Kabupaten Bekasi || Sangkakala7.tv
Polres Metro Bekasi menggelar pemusnahan Barang Bukti (BB) berupa narkoba dengan rincian barang bukti Ganja 79.123 Kg, Sabu 56.02 gram, dan 7000 butir Obat-obatan golongan pil G,
Hal ini disampaikan oleh Kapolres Metro Bekasi Kombes Pol Twedi Aditya Bennyahdi dalam acara pemusnahan barang bukti Narkotika. Kamis 30/05/2024.
Kegiatan ini di hadiri oleh, Kepala Kejari Kabupaten Bekasi, Ketua MUI Kabupaten Bekasi, Tokoh Masyarakat Kabupaten Bekasi, Penasehat Hukum Tersangka, Para PJU Polres Metro Bekasi, Para Kapolsek, Dandim, BNN dan Kepala BNK Kabupaten Bekasi dan unsur Forkopimda, yang berlokasi di halaman Polres Metro Bekasi.

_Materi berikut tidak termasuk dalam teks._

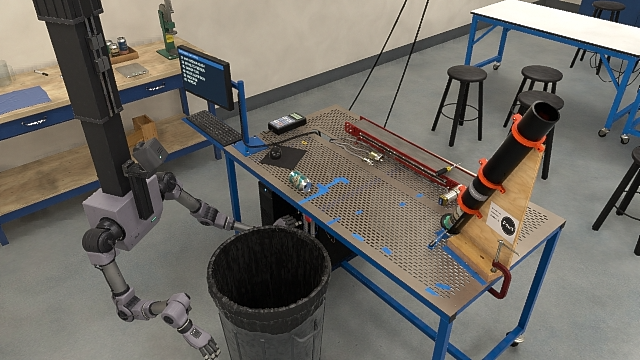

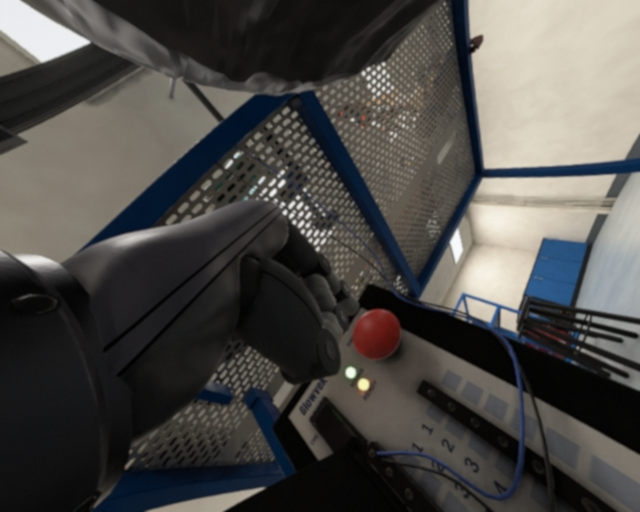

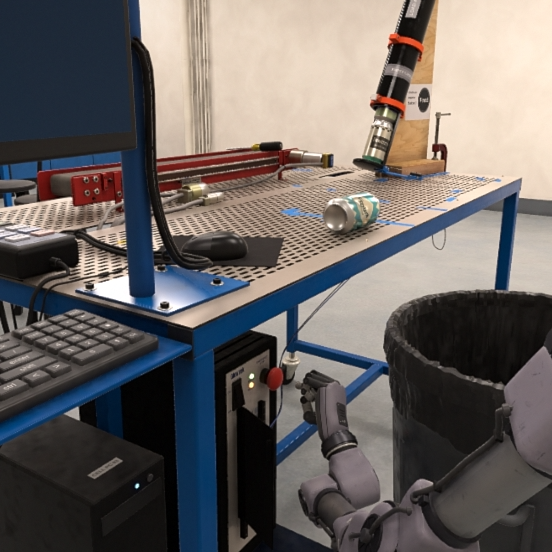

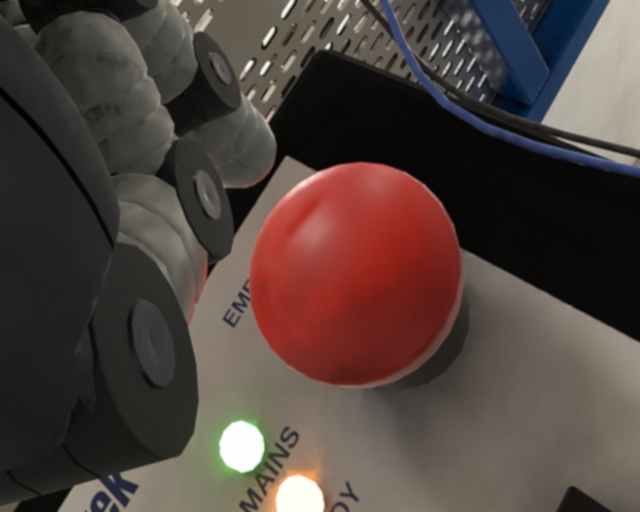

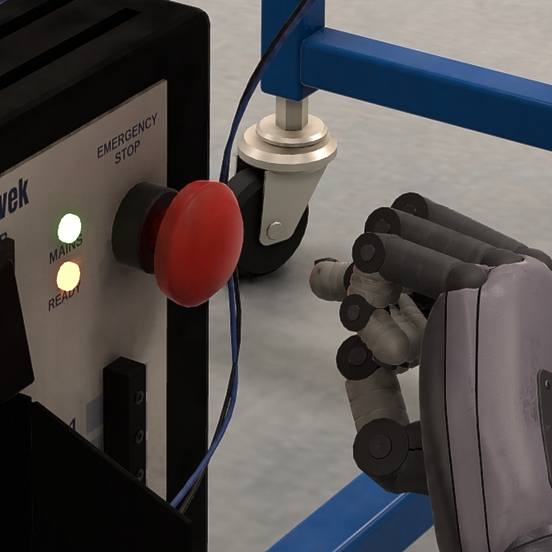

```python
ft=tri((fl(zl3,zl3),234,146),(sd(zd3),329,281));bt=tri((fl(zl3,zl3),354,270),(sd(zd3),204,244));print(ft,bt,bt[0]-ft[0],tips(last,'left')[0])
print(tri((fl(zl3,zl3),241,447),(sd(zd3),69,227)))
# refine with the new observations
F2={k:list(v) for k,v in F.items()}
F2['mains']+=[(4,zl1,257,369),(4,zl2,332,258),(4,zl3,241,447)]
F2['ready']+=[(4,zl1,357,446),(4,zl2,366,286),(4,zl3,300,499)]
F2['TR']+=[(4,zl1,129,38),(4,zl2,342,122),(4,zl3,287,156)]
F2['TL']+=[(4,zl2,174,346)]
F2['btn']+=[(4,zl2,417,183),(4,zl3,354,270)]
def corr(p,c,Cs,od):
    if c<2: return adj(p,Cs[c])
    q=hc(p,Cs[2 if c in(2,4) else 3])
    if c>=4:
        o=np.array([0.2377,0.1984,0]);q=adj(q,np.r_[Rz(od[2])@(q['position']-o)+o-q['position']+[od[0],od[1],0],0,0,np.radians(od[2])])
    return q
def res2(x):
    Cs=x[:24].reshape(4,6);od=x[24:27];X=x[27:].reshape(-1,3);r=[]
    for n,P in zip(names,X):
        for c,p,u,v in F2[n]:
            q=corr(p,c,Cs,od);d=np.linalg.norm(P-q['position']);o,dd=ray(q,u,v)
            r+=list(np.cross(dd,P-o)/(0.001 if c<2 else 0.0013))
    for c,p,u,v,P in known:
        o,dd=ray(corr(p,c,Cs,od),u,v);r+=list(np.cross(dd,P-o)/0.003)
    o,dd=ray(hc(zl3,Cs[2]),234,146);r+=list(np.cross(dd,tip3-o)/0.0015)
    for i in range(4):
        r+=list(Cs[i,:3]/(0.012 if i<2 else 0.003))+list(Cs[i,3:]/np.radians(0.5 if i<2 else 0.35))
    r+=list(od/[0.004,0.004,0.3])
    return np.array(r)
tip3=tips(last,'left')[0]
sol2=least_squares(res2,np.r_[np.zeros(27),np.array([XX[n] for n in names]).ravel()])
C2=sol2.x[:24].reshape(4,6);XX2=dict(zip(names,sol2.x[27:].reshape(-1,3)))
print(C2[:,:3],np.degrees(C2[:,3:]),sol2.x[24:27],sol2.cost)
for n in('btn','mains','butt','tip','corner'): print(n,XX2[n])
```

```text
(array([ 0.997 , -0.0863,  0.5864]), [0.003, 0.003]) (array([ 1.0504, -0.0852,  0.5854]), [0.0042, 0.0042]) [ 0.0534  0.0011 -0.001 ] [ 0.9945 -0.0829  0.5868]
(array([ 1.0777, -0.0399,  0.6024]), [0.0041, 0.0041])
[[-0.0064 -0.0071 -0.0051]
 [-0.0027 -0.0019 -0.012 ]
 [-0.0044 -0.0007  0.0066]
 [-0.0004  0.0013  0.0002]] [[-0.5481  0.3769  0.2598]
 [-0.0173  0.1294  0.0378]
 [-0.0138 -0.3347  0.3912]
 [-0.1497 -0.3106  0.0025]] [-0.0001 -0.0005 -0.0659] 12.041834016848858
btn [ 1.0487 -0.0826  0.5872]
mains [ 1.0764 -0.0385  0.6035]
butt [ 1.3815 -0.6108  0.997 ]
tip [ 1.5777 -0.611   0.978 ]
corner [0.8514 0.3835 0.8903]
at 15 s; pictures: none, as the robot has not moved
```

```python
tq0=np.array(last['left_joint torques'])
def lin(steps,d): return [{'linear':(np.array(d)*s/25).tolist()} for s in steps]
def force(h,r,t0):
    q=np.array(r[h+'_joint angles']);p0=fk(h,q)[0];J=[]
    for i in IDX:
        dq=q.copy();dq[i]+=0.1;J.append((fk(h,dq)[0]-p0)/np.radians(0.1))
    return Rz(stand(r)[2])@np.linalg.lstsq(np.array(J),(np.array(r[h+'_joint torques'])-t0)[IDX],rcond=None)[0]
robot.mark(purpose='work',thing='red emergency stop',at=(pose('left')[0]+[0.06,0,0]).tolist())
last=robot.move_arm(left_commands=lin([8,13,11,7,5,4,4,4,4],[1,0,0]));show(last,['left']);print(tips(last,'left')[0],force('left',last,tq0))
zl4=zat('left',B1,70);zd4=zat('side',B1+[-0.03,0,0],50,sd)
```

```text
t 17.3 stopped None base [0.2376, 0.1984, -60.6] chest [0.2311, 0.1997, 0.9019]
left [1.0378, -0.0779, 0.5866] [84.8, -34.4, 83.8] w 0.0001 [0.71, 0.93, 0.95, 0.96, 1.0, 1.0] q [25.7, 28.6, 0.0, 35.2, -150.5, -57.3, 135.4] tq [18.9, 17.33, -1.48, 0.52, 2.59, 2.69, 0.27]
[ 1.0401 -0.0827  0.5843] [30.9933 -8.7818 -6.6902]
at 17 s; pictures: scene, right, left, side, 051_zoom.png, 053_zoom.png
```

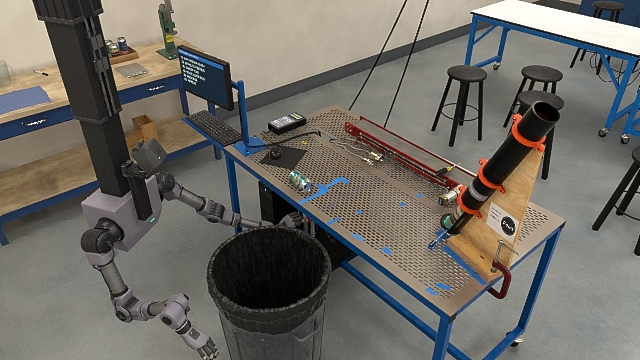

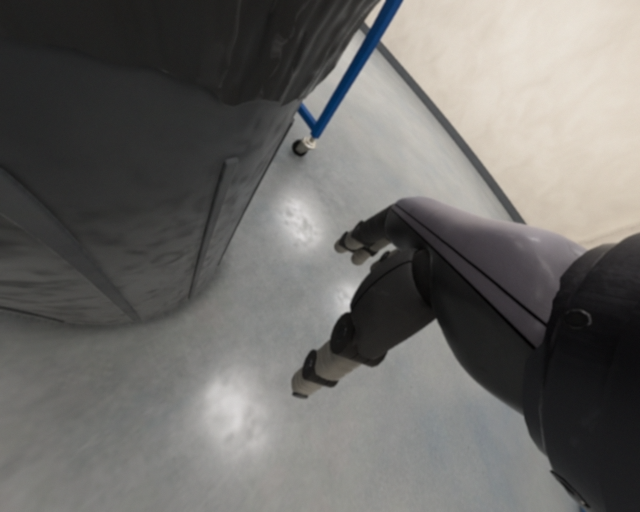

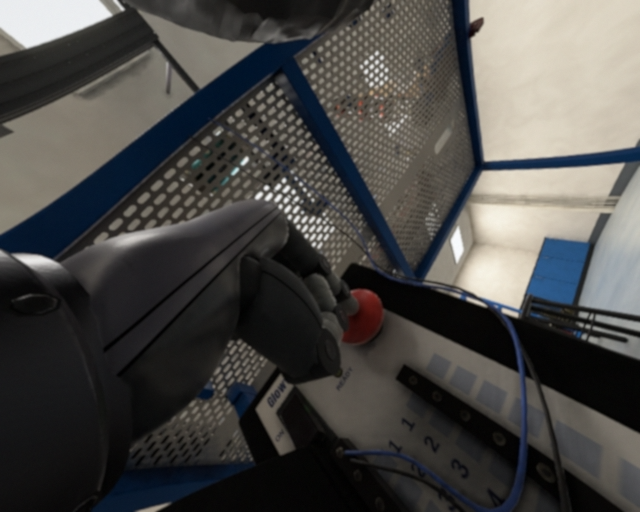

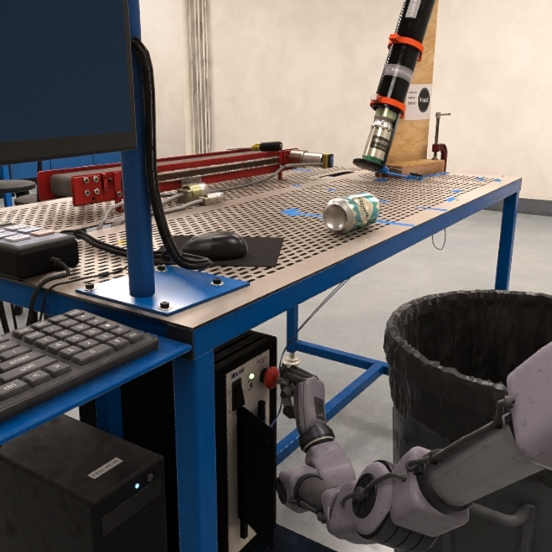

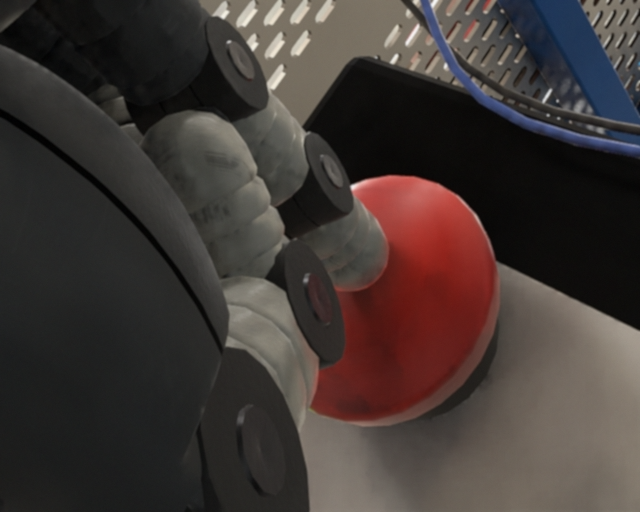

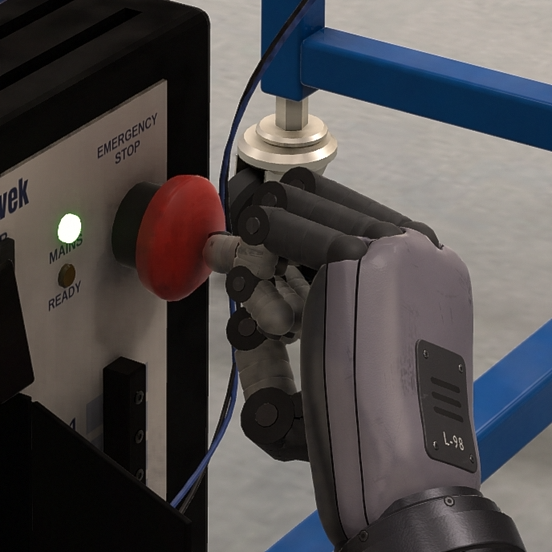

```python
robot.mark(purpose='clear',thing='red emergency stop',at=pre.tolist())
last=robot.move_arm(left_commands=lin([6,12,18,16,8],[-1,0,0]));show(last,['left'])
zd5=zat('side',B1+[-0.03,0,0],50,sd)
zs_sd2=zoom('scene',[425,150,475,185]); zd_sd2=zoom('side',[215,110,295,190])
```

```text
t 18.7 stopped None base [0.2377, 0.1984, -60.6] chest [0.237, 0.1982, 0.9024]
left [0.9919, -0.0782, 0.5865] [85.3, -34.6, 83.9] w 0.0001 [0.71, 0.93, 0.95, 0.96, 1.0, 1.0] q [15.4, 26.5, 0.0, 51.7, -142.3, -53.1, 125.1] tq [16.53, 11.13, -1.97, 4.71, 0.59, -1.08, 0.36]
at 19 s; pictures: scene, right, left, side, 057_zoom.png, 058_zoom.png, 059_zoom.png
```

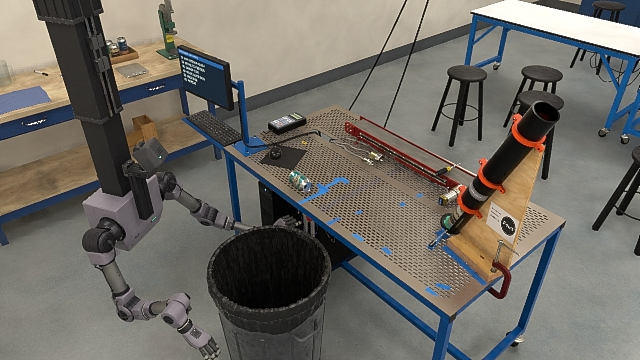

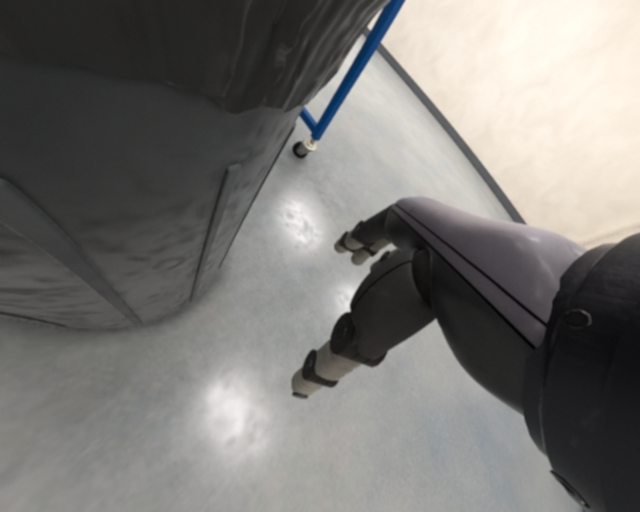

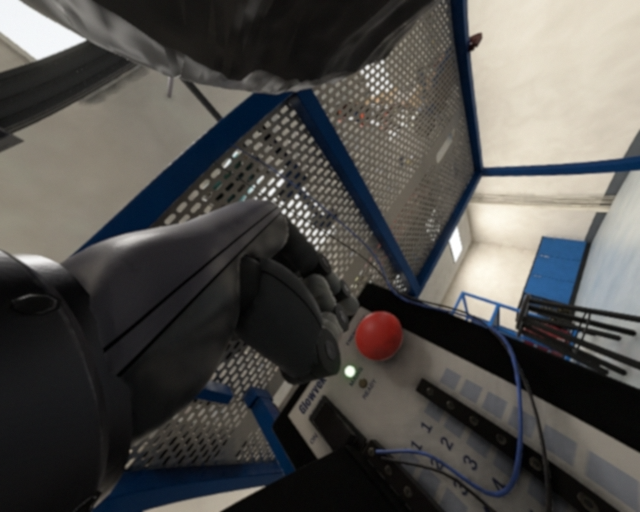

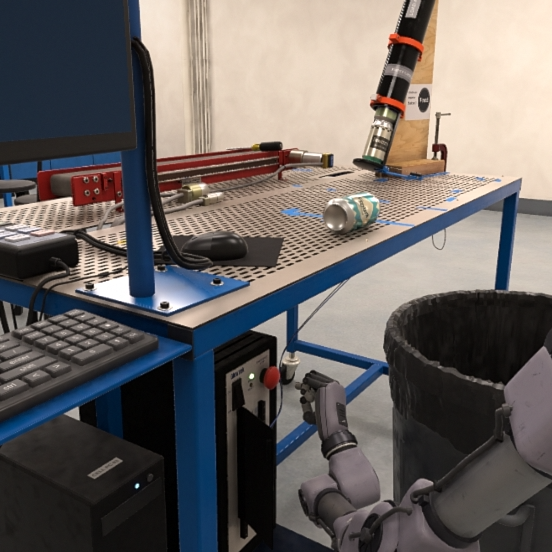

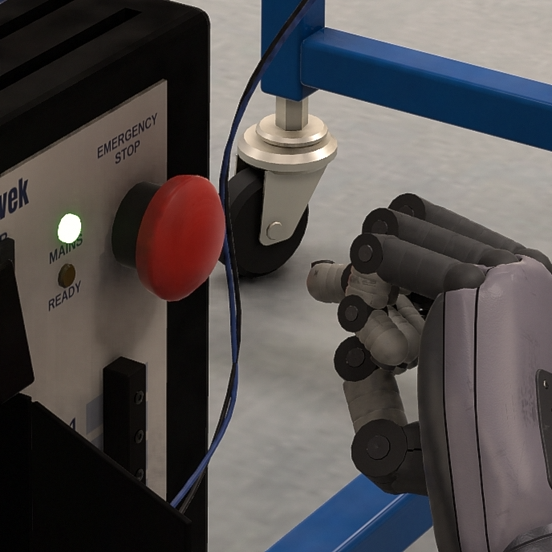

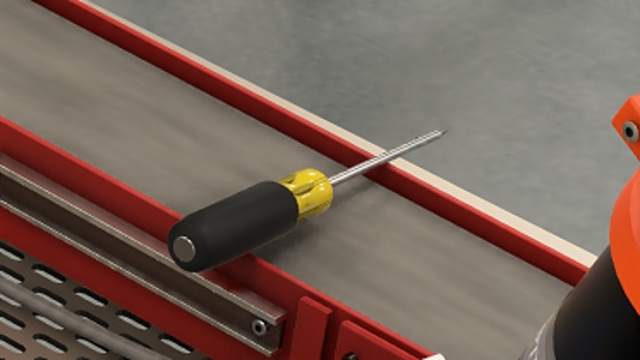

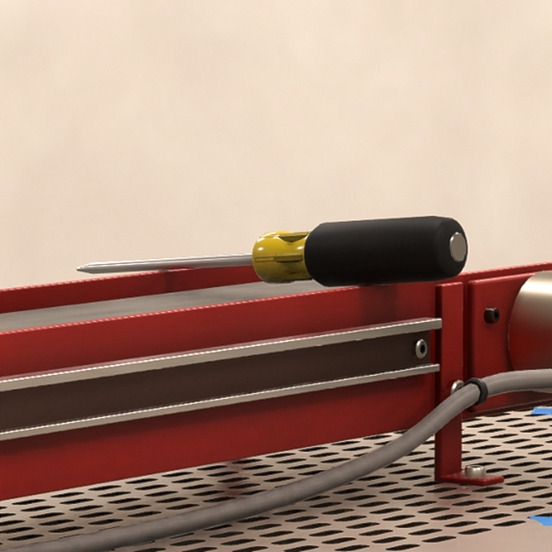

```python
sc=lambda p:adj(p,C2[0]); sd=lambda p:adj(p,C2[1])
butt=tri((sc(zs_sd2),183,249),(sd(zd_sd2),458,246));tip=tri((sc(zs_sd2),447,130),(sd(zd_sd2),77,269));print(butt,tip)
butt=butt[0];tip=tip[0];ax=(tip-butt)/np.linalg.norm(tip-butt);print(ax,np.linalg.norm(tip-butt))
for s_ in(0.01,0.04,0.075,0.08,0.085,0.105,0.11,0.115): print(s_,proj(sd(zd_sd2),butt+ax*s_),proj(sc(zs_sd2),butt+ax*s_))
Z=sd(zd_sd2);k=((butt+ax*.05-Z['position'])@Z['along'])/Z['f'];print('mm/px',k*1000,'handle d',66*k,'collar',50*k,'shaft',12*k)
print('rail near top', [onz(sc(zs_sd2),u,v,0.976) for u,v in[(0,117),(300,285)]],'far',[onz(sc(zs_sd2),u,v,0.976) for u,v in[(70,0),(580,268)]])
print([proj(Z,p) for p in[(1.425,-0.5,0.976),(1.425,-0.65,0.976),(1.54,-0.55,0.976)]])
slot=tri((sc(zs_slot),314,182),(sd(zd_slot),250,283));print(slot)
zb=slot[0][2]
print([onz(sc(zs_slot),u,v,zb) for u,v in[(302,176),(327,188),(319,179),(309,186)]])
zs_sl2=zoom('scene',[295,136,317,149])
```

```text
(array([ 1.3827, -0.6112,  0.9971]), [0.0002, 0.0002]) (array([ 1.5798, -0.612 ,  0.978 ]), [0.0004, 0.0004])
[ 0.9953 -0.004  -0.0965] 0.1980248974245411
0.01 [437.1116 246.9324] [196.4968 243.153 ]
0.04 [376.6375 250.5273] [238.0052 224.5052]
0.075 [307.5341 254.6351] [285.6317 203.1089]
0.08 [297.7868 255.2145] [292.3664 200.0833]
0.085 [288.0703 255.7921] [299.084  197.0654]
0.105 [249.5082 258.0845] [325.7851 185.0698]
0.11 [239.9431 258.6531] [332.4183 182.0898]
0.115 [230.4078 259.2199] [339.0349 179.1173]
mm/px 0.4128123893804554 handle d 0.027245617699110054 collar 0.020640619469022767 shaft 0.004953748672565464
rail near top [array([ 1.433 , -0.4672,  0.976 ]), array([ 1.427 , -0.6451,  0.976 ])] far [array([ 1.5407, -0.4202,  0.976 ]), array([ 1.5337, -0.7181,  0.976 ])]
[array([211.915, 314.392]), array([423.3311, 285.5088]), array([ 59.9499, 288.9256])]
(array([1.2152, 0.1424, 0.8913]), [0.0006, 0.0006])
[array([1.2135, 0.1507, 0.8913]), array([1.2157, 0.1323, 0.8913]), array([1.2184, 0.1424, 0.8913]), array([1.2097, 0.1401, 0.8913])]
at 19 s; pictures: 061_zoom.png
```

Sebelum dilakukan pemusnahan barang bukti, terlebih dahulu dilakukan penandatangan Berita Acara Kapolres Metro Bekasi berserta Forkopimda Kabupaten Bekasi.
h
Pemusnahan barang bukti dilakukan oleh Kapolres beserta tamu undangan lainnya, dan unsur forkopimda. Pemusnahan Obat haram tersebut langsung dihancurkan dengan mengunakan mobil.
“Untuk menekan angka kriminalitas, kami dari Polres Metro Bekasi berkomitmen dalam melakukan penindakan peredaran maupun penggunaan narkoba dan tentunya kita bekerja sama dengan instansi lainnya seperti BNN dan BNK,” tegasnya.
Di kesempatan yang sama, Kasatresnarkoba Kompol Dedi Herdina mengungkapkan, barang bukti yang dimusnahkan hari ini adalah ganja, sabu, dan jenis obat-obatan golongan G.
“Adapun rincian barang bukti yang dimusnahkan yakni ganja sebanyak 79.123 Kg, sabu 56,02 gram dan 7000 butir obat-obatan golongan G,” ungkap Kompol Dedi.

Dalam keterangannya Kasatresnarkoba Kompol Dedi Herdina mengatakan, untuk kasus narkoba jenis sabu pelaku mendapatkan restorative justice.
“Untuk kasus sabu pelaku adalah seorang pemakai dan mereka mendapatkan restorative justice yang penanganannya adalah rehabilitasi,” kata Kasat.
Sementara untuk kasus narkotika jenis ganja, lanjut Kompol Dedi, didapati lima orang pelaku yang dijadikan tersangka dan terancam hukuman pidana pasal 114 tahun Undang–Undang Nomor 35 Tahun 2009 tentang Narkotika.
“Untuk lima tersangka pengedar ganja lintas provinsi Aceh, Medan, Sumatera dan Jawa ini terancam hukuman maksimal 20 tahun dan minimal 6 tahun penjara,” tutupnya.